IBM heeft een plannetje gelanceerd voor een asic die met resistief geheugen het trainen van diepe neurale netwerken aanzienlijk kan vergemakkelijken. Deze stap is zeer rekenintensief – in tegenstelling tot het toepassen van een eenmaal ingesteld netwerk. Voor het trainen van grote en diepe netwerken moet nu veelal ruimte in een datacentrum geboekt worden. IBM denkt het proces met zijn ontwerp echter met ordegroottes te kunnen versnellen.
Diepe neurale netwerken bestaan uit grote aantallen knooppunten georganiseerd in lagen, waarbij elk knooppunt in de ene laag verbonden is met alle knooppunten in de volgende laag.

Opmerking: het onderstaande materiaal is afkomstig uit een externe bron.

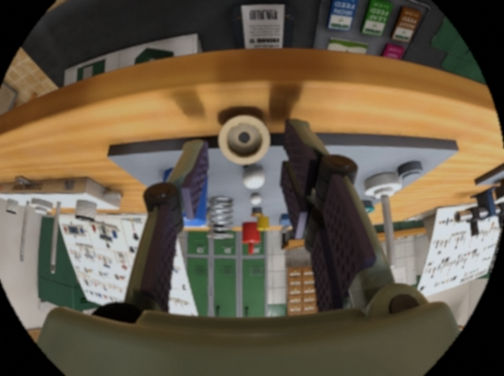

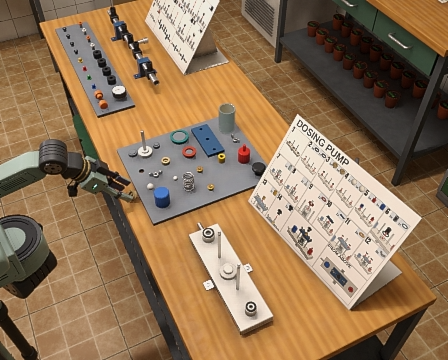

Tijdens de trainingsfase wordt aan de hand van voorbeelddata bepaald hoe belangrijk elke verbinding is. Aan de basis hiervan ligt het backpropagation-algoritme, dat uit drie stappen bestaat. Eerst wordt het netwerk ‘gewoon’ toegepast op een van de voorbeeld-inputs en bekeken wat de waarde van elk knooppunt wordt. Vervolgens wordt het netwerk achterstevoren doorlopen met de gewenste output om te bepalen wat de waarden voor alle knooppunten zouden moeten zijn. Aan de hand van het verschil tussen waargenomen en gewenste waarden, worden alle verbindingen bijgesteld. Dit proces wordt net zolang herhaald met nieuwe voorbeelden totdat het netwerk fatsoenlijk presteert.
IBM’s voorstel bouwt voort op eerdere ideeën om een geheugenmateriaal met instelbare weerstand te gebruiken voor dit proces, bijvoorbeeld het materiaal in pcm- of rram-geheugens. Dit wordt aangebracht op de kruispunten van een crossbar. De weerstand op elk kruispunt vertegenwoordigt vervolgens de waarde van de verbindingen, en voltages vertegenwoordigen de inputs en outputs. Met deze opstelling kunnen alle onderlinge verbindingen in een keer worden doorgerekend, dus de eerste twee stappen zijn in een vaste tijd uit te voeren.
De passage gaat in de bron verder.